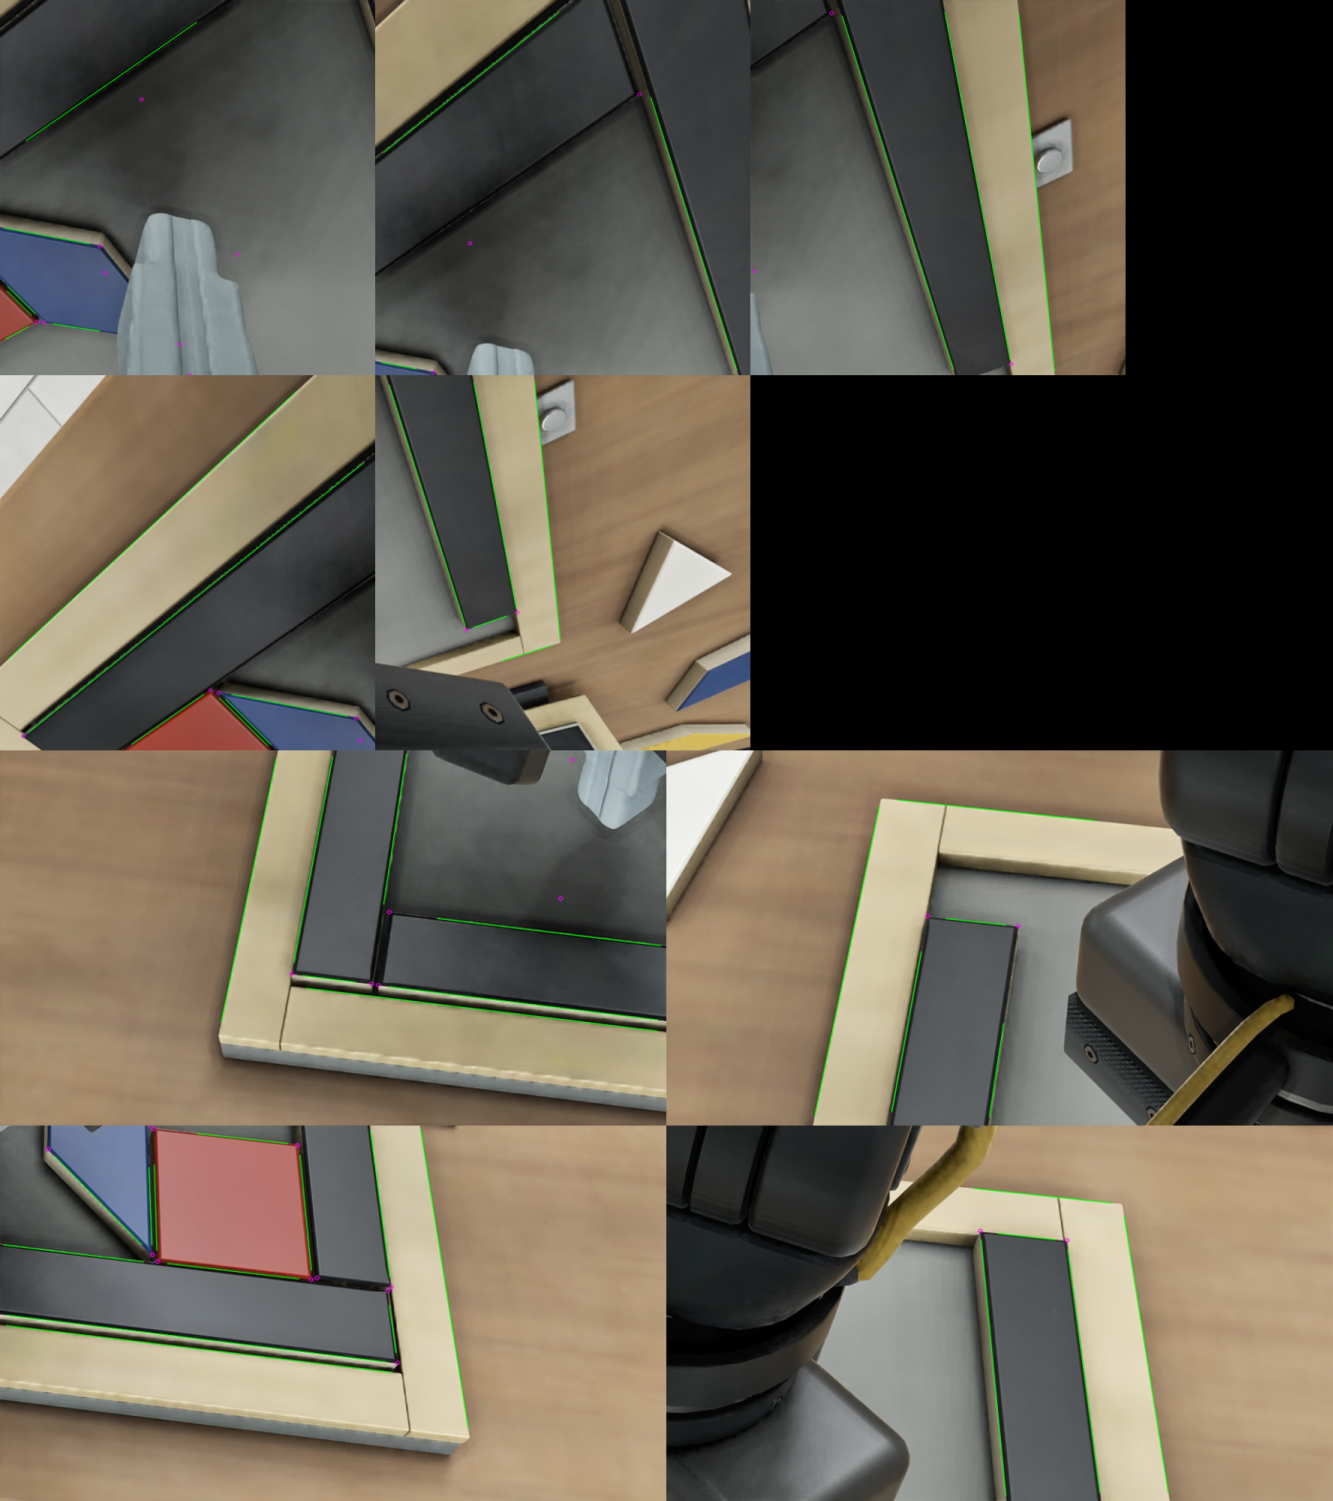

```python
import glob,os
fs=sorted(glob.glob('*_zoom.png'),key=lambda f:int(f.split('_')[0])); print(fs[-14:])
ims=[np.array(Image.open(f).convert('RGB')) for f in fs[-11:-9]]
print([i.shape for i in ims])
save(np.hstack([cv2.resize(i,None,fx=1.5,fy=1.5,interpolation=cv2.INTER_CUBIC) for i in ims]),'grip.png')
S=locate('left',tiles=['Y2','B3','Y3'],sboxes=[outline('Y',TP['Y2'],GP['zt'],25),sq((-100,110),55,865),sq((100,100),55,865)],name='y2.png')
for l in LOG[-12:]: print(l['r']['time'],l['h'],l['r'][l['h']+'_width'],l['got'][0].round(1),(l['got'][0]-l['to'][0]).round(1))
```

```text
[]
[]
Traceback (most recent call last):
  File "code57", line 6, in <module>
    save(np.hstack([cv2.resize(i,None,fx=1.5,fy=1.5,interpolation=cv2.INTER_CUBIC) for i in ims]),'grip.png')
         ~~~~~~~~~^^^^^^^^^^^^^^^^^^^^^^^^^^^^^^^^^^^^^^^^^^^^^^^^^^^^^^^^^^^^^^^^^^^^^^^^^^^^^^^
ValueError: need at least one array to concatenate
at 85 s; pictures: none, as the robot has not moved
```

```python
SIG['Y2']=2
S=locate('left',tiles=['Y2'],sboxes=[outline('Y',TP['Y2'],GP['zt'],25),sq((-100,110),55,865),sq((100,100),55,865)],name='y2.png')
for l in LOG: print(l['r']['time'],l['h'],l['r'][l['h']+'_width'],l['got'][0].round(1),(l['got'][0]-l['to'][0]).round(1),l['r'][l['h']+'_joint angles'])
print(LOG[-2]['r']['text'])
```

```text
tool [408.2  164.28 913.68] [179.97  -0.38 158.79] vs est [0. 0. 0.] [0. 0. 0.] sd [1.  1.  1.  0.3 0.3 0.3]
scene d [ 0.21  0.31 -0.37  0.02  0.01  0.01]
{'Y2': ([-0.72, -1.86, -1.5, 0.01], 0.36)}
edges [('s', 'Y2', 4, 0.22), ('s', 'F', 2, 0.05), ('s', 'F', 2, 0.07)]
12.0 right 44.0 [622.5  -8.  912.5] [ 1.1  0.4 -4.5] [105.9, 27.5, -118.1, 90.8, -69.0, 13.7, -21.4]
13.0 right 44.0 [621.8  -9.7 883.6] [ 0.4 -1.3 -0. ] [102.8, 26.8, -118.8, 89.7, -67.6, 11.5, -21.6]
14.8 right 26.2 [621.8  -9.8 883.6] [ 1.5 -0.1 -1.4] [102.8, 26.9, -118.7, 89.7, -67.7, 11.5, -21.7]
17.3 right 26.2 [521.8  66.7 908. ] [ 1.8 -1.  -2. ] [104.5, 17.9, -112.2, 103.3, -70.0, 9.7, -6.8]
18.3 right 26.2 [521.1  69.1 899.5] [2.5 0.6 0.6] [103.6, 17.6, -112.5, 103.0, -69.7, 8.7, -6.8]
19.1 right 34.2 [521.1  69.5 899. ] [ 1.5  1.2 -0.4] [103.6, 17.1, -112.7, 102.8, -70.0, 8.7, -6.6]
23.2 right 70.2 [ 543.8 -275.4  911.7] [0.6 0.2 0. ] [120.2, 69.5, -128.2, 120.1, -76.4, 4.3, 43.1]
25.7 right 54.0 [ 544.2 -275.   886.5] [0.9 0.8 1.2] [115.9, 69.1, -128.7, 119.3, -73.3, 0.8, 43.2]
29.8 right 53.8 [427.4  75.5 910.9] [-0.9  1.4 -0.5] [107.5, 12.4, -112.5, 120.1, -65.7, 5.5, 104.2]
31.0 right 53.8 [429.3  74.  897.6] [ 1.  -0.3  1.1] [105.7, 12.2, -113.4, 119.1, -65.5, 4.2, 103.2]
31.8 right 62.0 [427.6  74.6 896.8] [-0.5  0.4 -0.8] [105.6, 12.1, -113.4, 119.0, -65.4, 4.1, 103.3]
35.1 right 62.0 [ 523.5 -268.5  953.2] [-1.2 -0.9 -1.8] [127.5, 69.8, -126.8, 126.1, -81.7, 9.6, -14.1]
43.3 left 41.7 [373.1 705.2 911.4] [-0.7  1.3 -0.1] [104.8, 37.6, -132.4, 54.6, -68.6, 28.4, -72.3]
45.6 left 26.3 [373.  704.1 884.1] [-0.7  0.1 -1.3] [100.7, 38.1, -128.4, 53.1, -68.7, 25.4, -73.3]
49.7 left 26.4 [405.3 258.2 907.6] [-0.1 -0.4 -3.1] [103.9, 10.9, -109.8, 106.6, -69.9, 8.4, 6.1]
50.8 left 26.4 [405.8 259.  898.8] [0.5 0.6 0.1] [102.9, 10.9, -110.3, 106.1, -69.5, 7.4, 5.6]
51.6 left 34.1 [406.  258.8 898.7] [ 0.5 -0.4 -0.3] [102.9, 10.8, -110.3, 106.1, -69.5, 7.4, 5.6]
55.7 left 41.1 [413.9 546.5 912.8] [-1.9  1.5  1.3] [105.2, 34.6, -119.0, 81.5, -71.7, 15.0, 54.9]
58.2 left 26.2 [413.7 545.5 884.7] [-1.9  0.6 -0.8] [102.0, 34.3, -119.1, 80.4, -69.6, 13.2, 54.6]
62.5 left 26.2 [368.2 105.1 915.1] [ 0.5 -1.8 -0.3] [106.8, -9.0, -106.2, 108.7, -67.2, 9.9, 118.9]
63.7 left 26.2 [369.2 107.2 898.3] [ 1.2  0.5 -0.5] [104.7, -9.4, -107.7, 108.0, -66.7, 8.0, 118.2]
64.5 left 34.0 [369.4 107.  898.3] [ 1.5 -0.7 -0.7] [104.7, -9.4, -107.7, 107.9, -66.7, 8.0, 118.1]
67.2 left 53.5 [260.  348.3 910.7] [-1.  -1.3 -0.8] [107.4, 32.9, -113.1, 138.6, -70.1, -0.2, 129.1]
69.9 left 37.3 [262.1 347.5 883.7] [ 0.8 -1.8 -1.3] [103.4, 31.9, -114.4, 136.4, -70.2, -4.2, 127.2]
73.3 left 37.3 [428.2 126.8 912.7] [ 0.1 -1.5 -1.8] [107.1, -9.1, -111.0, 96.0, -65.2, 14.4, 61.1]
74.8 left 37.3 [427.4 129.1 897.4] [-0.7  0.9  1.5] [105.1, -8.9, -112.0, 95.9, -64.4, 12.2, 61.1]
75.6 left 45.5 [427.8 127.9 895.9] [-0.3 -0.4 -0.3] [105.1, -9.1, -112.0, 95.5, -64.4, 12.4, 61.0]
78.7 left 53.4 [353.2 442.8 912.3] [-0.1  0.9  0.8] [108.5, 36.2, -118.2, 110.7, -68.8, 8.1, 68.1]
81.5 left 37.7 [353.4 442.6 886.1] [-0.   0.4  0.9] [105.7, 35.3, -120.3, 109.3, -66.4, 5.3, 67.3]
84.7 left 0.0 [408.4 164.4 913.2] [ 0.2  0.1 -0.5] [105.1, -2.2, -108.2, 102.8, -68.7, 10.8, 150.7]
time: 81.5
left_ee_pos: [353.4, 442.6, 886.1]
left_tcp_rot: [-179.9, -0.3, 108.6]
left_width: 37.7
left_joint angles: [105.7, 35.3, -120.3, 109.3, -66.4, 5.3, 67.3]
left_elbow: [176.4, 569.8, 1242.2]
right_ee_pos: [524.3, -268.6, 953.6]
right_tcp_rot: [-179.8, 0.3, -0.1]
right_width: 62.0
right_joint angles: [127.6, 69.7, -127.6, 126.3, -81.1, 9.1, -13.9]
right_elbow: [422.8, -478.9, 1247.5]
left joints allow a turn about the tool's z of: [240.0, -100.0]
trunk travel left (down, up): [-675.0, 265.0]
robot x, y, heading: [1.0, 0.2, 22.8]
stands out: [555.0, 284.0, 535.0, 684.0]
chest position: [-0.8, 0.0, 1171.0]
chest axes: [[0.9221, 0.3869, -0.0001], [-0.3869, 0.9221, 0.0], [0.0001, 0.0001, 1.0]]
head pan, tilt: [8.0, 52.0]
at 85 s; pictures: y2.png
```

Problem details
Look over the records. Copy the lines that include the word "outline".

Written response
S=locate('left',tiles=['Y2','B3','Y3'],sboxes=[outline('Y',TP['Y2'],GP['zt'],25),sq((-100,110),55,865),sq((100,100),55,865)],name='y2.png')
S=locate('left',tiles=['Y2'],sboxes=[outline('Y',TP['Y2'],GP['zt'],25),sq((-100,110),55,865),sq((100,100),55,865)],name='y2.png')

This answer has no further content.